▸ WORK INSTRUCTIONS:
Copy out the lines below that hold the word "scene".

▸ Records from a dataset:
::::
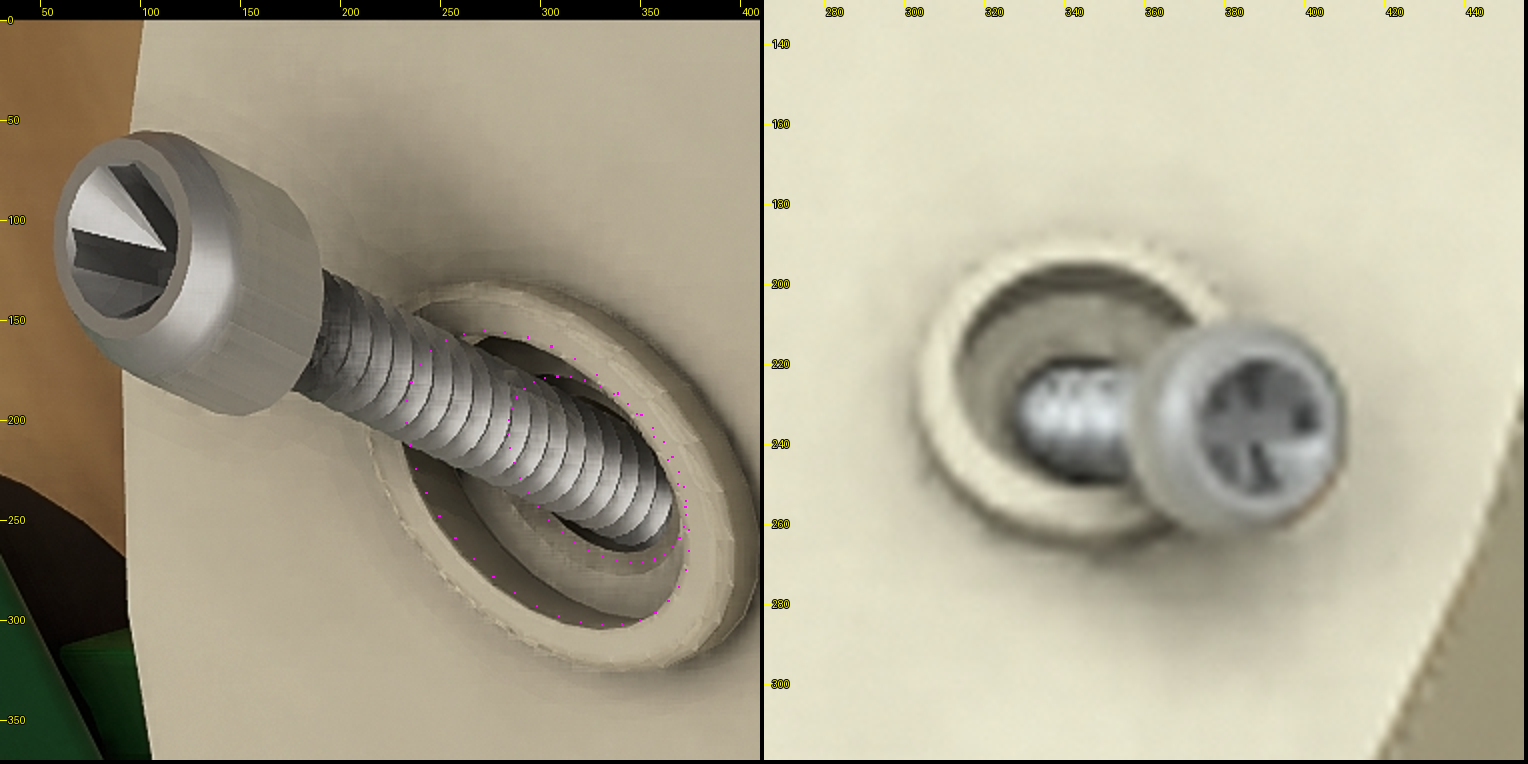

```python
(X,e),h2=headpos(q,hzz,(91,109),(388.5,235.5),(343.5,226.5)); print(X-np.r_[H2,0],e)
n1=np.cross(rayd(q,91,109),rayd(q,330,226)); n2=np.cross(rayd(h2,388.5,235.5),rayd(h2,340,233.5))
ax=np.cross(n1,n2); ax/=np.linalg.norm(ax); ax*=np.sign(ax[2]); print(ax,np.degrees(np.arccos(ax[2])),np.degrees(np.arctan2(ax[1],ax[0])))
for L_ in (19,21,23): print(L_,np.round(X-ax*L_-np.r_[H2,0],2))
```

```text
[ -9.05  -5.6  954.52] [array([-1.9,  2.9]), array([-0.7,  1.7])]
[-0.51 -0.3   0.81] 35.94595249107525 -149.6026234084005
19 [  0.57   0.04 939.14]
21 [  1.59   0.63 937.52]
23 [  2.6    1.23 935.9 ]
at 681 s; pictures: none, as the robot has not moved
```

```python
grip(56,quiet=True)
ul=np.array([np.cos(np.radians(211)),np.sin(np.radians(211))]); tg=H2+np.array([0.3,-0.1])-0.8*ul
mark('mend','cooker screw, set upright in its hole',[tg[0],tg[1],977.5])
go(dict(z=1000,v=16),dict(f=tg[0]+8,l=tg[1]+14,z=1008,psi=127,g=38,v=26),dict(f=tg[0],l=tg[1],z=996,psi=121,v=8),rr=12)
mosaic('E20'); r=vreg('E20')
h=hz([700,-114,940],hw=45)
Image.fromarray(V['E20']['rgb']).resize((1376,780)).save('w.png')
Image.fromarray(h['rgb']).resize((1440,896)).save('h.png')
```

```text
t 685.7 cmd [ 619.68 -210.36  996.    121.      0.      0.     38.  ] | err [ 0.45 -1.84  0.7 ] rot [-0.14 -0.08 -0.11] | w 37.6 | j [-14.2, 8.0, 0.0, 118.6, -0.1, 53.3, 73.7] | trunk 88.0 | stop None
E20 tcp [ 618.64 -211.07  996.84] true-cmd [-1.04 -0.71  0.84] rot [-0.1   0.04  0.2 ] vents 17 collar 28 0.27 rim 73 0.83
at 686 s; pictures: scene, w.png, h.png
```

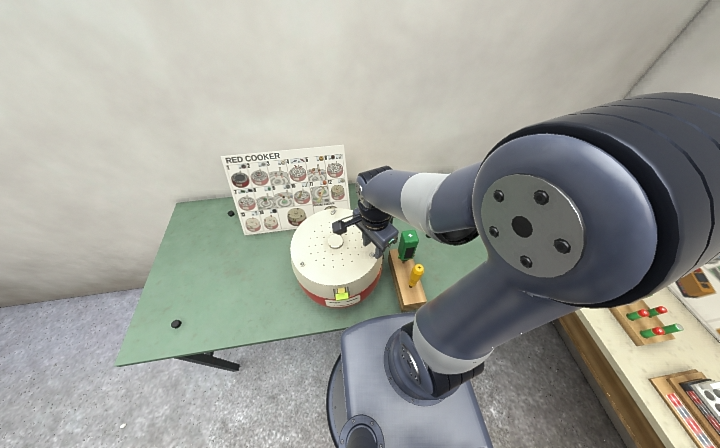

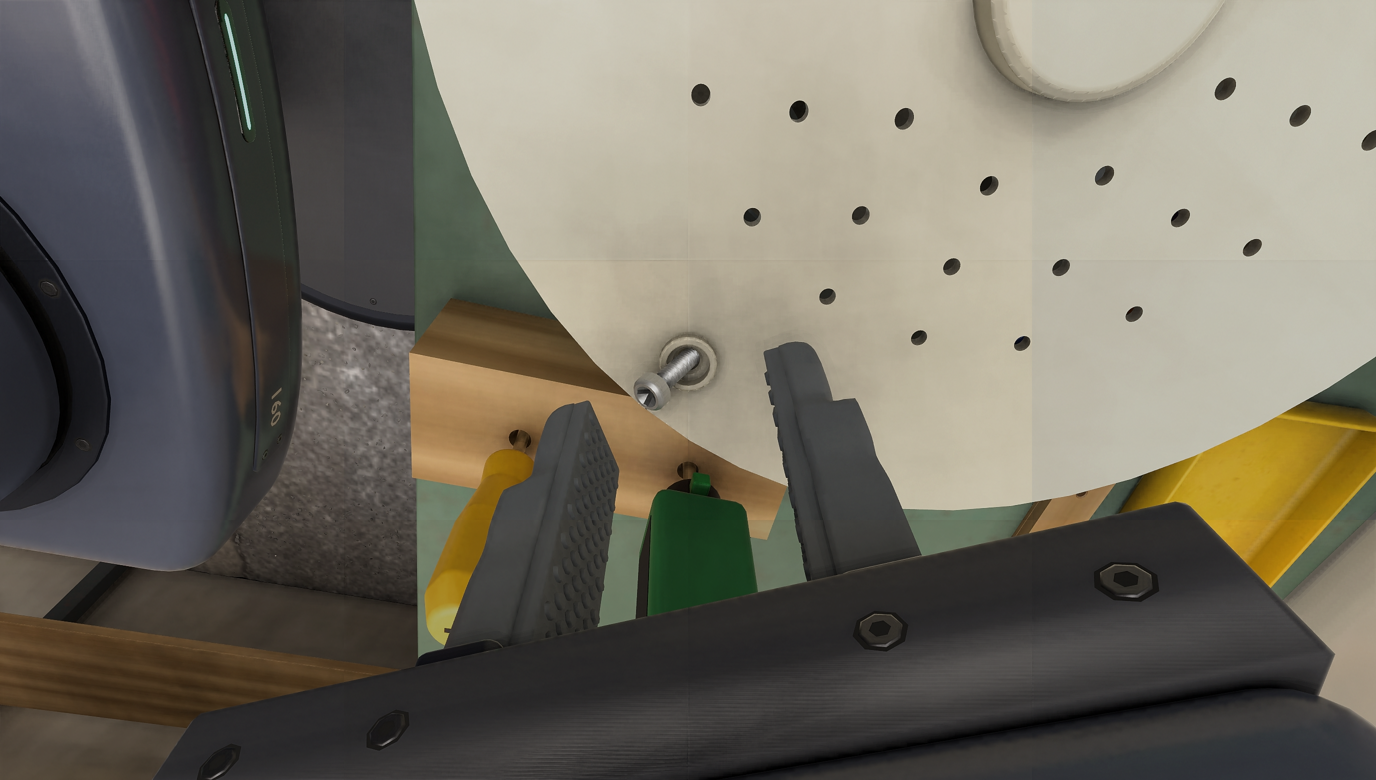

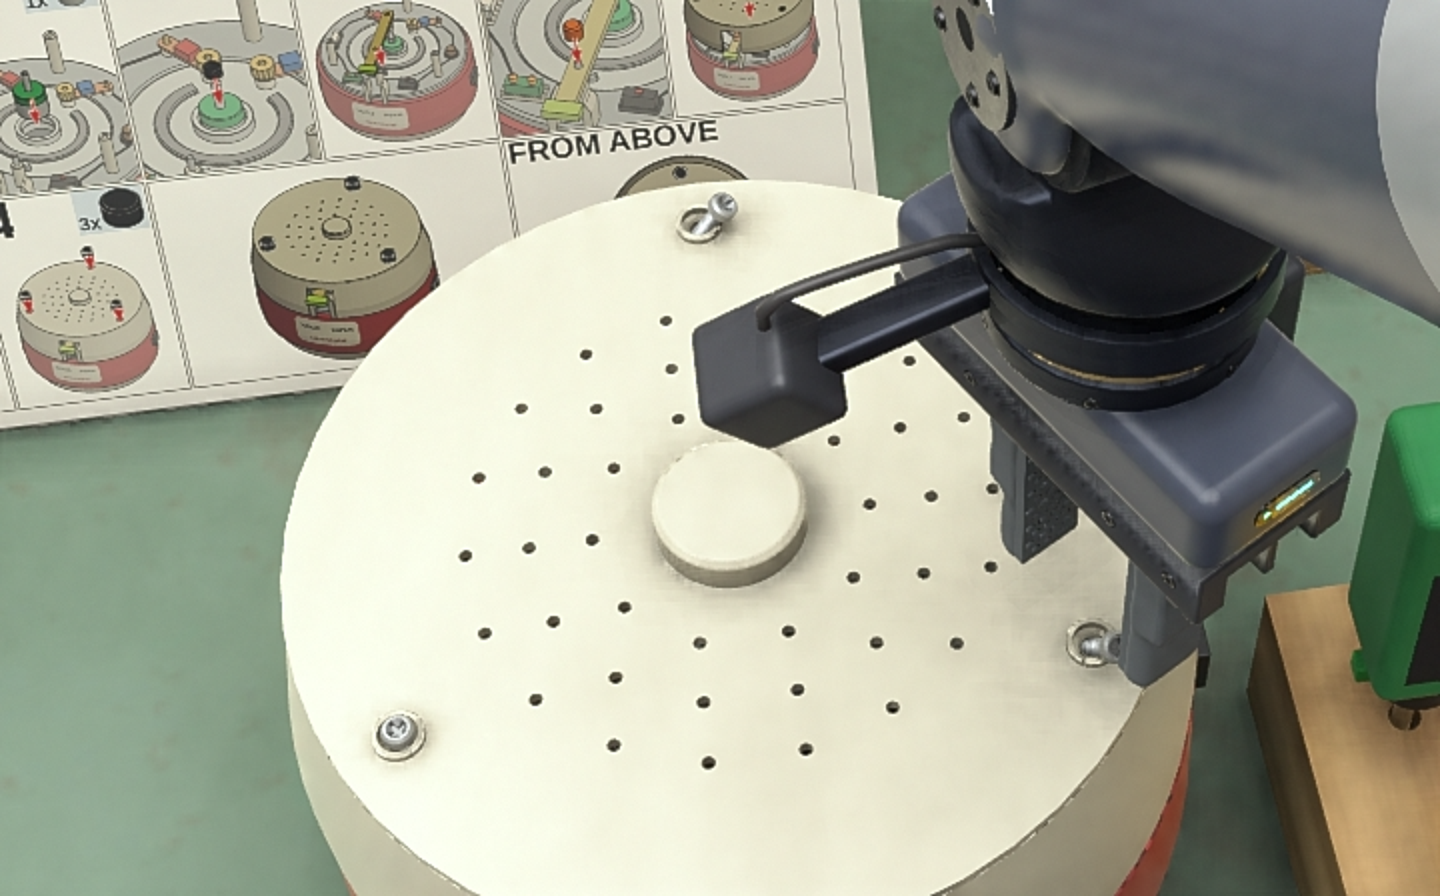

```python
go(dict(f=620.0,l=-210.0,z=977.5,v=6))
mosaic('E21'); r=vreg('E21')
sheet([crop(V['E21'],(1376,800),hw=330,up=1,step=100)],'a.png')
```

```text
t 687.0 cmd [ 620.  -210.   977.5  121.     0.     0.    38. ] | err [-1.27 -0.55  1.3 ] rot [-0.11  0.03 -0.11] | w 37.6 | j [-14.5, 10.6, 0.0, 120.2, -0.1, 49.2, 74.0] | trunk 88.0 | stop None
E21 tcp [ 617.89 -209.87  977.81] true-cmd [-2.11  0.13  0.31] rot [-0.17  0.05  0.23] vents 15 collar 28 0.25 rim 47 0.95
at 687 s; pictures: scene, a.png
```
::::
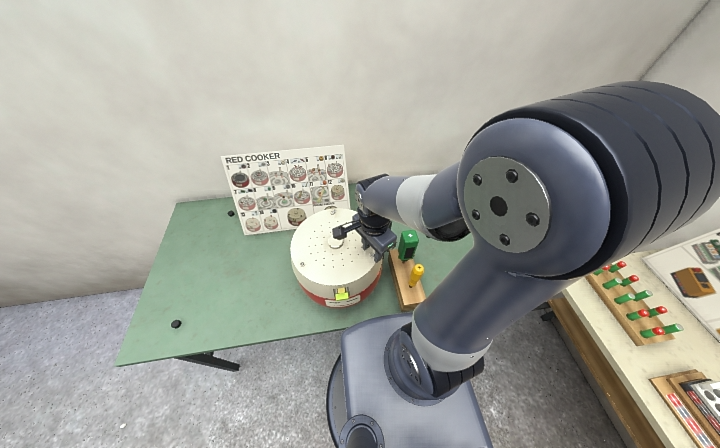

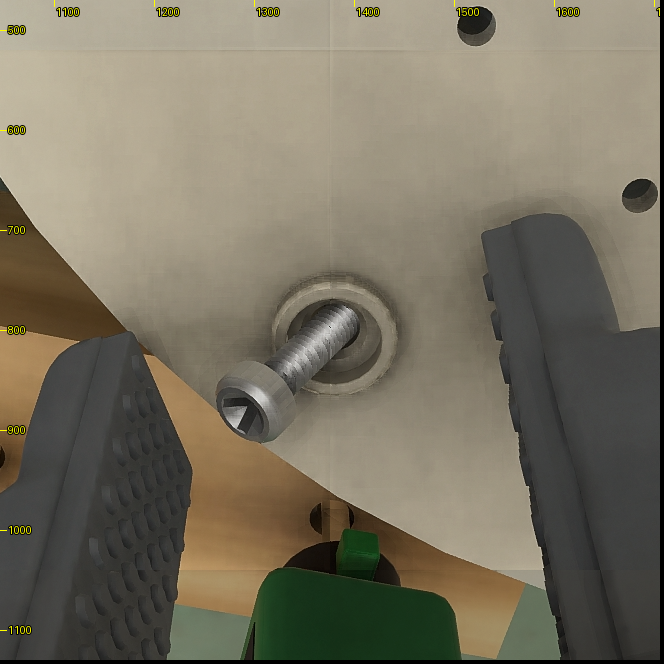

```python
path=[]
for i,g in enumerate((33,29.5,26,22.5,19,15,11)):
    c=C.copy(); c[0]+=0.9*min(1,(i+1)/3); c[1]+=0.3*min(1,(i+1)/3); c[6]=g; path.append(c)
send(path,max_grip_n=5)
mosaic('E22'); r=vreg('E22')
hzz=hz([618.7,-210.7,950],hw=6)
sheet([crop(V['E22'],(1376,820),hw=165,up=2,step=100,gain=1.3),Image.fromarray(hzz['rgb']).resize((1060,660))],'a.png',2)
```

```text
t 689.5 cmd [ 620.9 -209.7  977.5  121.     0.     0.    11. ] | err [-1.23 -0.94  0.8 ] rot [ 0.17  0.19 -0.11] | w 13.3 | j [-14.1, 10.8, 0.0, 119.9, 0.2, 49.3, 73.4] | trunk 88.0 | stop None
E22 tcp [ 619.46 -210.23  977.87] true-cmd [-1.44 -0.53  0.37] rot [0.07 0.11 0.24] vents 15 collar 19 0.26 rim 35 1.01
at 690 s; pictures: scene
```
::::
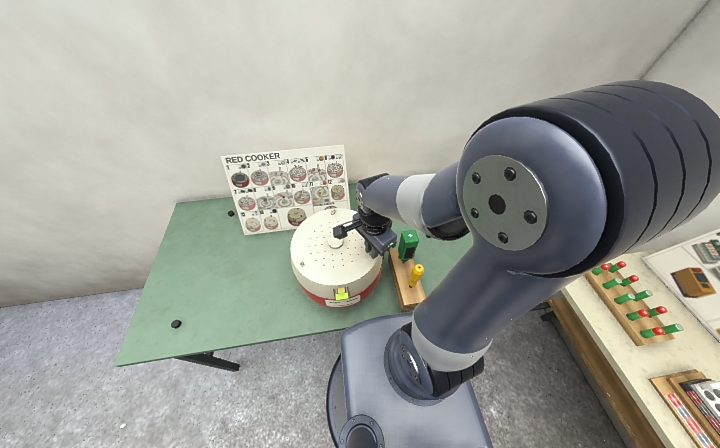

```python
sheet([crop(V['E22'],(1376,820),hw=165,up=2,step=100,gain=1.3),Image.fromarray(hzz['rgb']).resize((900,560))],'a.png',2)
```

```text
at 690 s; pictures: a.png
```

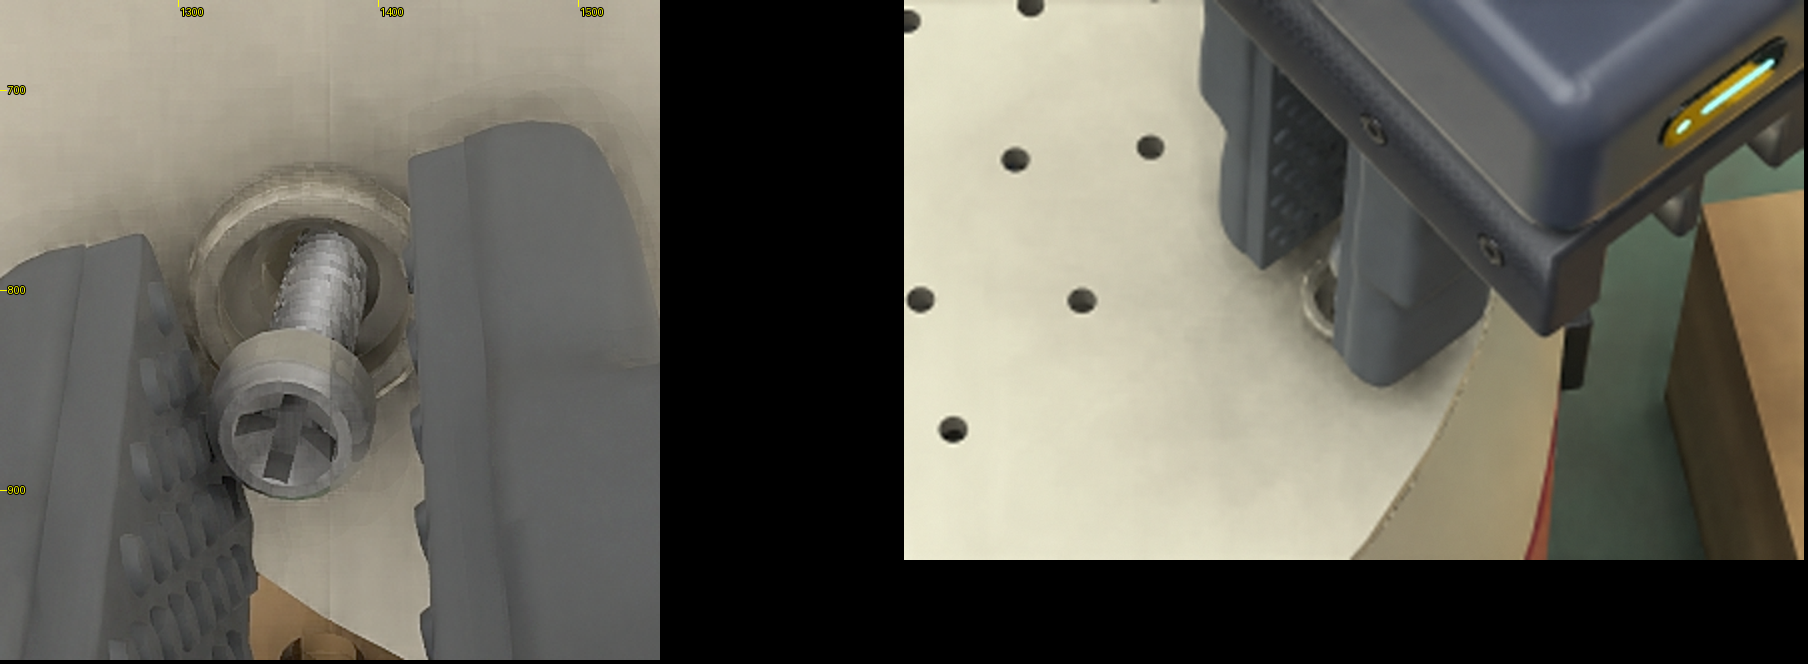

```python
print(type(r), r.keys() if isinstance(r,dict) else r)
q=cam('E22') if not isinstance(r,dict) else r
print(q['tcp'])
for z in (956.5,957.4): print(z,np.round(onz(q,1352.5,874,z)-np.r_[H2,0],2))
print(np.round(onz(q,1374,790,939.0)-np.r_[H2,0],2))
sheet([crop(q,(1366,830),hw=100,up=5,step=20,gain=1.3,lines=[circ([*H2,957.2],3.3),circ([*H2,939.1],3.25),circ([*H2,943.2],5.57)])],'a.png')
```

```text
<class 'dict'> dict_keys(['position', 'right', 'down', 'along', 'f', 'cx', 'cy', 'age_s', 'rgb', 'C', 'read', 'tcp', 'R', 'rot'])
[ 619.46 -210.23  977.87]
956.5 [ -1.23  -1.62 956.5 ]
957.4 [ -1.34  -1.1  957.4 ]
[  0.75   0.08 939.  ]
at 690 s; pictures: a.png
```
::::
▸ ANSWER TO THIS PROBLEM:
at 686 s; pictures: scene, w.png, h.png
at 687 s; pictures: scene, a.png
at 690 s; pictures: scene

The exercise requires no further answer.